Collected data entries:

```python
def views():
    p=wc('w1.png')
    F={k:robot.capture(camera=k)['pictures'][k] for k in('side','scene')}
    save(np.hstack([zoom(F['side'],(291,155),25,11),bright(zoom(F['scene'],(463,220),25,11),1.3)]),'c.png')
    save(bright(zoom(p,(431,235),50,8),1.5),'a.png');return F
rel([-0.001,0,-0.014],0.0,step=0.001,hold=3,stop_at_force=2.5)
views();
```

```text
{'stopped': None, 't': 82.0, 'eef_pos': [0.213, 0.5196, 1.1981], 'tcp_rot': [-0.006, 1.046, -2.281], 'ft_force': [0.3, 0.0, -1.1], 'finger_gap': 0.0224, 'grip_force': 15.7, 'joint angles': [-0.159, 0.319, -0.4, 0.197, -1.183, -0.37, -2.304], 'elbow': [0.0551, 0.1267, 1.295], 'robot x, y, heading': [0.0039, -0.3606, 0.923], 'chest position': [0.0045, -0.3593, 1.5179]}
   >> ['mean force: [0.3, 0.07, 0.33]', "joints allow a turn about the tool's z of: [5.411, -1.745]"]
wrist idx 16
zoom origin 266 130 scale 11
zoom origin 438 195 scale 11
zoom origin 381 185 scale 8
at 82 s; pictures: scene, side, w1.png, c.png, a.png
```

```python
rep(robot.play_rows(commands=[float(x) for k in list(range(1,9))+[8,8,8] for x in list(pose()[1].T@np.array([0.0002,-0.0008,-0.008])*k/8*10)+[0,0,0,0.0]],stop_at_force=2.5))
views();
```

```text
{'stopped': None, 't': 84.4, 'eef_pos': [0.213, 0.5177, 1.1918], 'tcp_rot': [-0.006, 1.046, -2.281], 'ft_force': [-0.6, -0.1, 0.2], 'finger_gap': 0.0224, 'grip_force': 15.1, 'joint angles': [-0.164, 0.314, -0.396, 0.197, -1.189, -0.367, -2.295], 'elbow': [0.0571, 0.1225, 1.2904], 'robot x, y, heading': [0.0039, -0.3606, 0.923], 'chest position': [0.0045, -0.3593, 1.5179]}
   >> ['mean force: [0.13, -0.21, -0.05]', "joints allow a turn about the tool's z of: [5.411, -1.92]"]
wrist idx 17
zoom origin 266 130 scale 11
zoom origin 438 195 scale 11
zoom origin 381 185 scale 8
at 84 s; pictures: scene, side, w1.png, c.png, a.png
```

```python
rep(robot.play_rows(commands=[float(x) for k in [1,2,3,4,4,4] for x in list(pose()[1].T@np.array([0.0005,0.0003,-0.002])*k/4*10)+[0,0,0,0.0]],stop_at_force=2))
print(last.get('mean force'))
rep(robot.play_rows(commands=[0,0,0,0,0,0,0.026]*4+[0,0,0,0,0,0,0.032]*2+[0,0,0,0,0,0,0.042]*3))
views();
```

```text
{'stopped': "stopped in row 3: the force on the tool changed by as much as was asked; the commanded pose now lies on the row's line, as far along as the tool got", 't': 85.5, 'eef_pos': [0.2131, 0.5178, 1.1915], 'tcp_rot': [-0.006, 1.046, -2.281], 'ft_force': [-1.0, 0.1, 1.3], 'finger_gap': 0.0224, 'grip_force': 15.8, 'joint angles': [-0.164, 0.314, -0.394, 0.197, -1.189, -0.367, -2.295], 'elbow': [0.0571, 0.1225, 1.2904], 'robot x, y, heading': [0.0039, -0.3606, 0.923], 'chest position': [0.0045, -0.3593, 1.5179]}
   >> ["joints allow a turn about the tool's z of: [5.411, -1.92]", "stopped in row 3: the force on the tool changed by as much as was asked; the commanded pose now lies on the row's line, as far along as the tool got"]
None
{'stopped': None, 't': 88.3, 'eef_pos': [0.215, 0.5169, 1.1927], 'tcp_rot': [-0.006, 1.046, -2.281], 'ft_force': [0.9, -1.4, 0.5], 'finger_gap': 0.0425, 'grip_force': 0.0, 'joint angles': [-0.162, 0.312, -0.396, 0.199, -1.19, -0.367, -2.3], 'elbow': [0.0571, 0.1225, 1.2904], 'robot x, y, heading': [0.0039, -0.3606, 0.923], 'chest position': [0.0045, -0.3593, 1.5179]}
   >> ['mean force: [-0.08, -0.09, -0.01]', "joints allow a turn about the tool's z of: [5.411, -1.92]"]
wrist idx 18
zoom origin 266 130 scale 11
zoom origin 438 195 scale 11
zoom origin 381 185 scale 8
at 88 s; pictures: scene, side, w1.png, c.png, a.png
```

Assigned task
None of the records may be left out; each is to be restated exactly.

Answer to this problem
```python
def views():
    p=wc('w1.png')
    F={k:robot.capture(camera=k)['pictures'][k] for k in('side','scene')}
    save(np.hstack([zoom(F['side'],(291,155),25,11),bright(zoom(F['scene'],(463,220),25,11),1.3)]),'c.png')
    save(bright(zoom(p,(431,235),50,8),1.5),'a.png');return F
rel([-0.001,0,-0.014],0.0,step=0.001,hold=3,stop_at_force=2.5)
views();
```

```text
{'stopped': None, 't': 82.0, 'eef_pos': [0.213, 0.5196, 1.1981], 'tcp_rot': [-0.006, 1.046, -2.281], 'ft_force': [0.3, 0.0, -1.1], 'finger_gap': 0.0224, 'grip_force': 15.7, 'joint angles': [-0.159, 0.319, -0.4, 0.197, -1.183, -0.37, -2.304], 'elbow': [0.0551, 0.1267, 1.295], 'robot x, y, heading': [0.0039, -0.3606, 0.923], 'chest position': [0.0045, -0.3593, 1.5179]}
   >> ['mean force: [0.3, 0.07, 0.33]', "joints allow a turn about the tool's z of: [5.411, -1.745]"]
wrist idx 16
zoom origin 266 130 scale 11
zoom origin 438 195 scale 11
zoom origin 381 185 scale 8
at 82 s; pictures: scene, side, w1.png, c.png, a.png
```

```python
rep(robot.play_rows(commands=[float(x) for k in list(range(1,9))+[8,8,8] for x in list(pose()[1].T@np.array([0.0002,-0.0008,-0.008])*k/8*10)+[0,0,0,0.0]],stop_at_force=2.5))
views();
```

```text
{'stopped': None, 't': 84.4, 'eef_pos': [0.213, 0.5177, 1.1918], 'tcp_rot': [-0.006, 1.046, -2.281], 'ft_force': [-0.6, -0.1, 0.2], 'finger_gap': 0.0224, 'grip_force': 15.1, 'joint angles': [-0.164, 0.314, -0.396, 0.197, -1.189, -0.367, -2.295], 'elbow': [0.0571, 0.1225, 1.2904], 'robot x, y, heading': [0.0039, -0.3606, 0.923], 'chest position': [0.0045, -0.3593, 1.5179]}
   >> ['mean force: [0.13, -0.21, -0.05]', "joints allow a turn about the tool's z of: [5.411, -1.92]"]
wrist idx 17
zoom origin 266 130 scale 11
zoom origin 438 195 scale 11
zoom origin 381 185 scale 8
at 84 s; pictures: scene, side, w1.png, c.png, a.png
```

```python
rep(robot.play_rows(commands=[float(x) for k in [1,2,3,4,4,4] for x in list(pose()[1].T@np.array([0.0005,0.0003,-0.002])*k/4*10)+[0,0,0,0.0]],stop_at_force=2))
print(last.get('mean force'))
rep(robot.play_rows(commands=[0,0,0,0,0,0,0.026]*4+[0,0,0,0,0,0,0.032]*2+[0,0,0,0,0,0,0.042]*3))
views();
```

```text
{'stopped': "stopped in row 3: the force on the tool changed by as much as was asked; the commanded pose now lies on the row's line, as far along as the tool got", 't': 85.5, 'eef_pos': [0.2131, 0.5178, 1.1915], 'tcp_rot': [-0.006, 1.046, -2.281], 'ft_force': [-1.0, 0.1, 1.3], 'finger_gap': 0.0224, 'grip_force': 15.8, 'joint angles': [-0.164, 0.314, -0.394, 0.197, -1.189, -0.367, -2.295], 'elbow': [0.0571, 0.1225, 1.2904], 'robot x, y, heading': [0.0039, -0.3606, 0.923], 'chest position': [0.0045, -0.3593, 1.5179]}
   >> ["joints allow a turn about the tool's z of: [5.411, -1.92]", "stopped in row 3: the force on the tool changed by as much as was asked; the commanded pose now lies on the row's line, as far along as the tool got"]
None
{'stopped': None, 't': 88.3, 'eef_pos': [0.215, 0.5169, 1.1927], 'tcp_rot': [-0.006, 1.046, -2.281], 'ft_force': [0.9, -1.4, 0.5], 'finger_gap': 0.0425, 'grip_force': 0.0, 'joint angles': [-0.162, 0.312, -0.396, 0.199, -1.19, -0.367, -2.3], 'elbow': [0.0571, 0.1225, 1.2904], 'robot x, y, heading': [0.0039, -0.3606, 0.923], 'chest position': [0.0045, -0.3593, 1.5179]}
   >> ['mean force: [-0.08, -0.09, -0.01]', "joints allow a turn about the tool's z of: [5.411, -1.92]"]
wrist idx 18
zoom origin 266 130 scale 11
zoom origin 438 195 scale 11
zoom origin 381 185 scale 8
at 88 s; pictures: scene, side, w1.png, c.png, a.png
```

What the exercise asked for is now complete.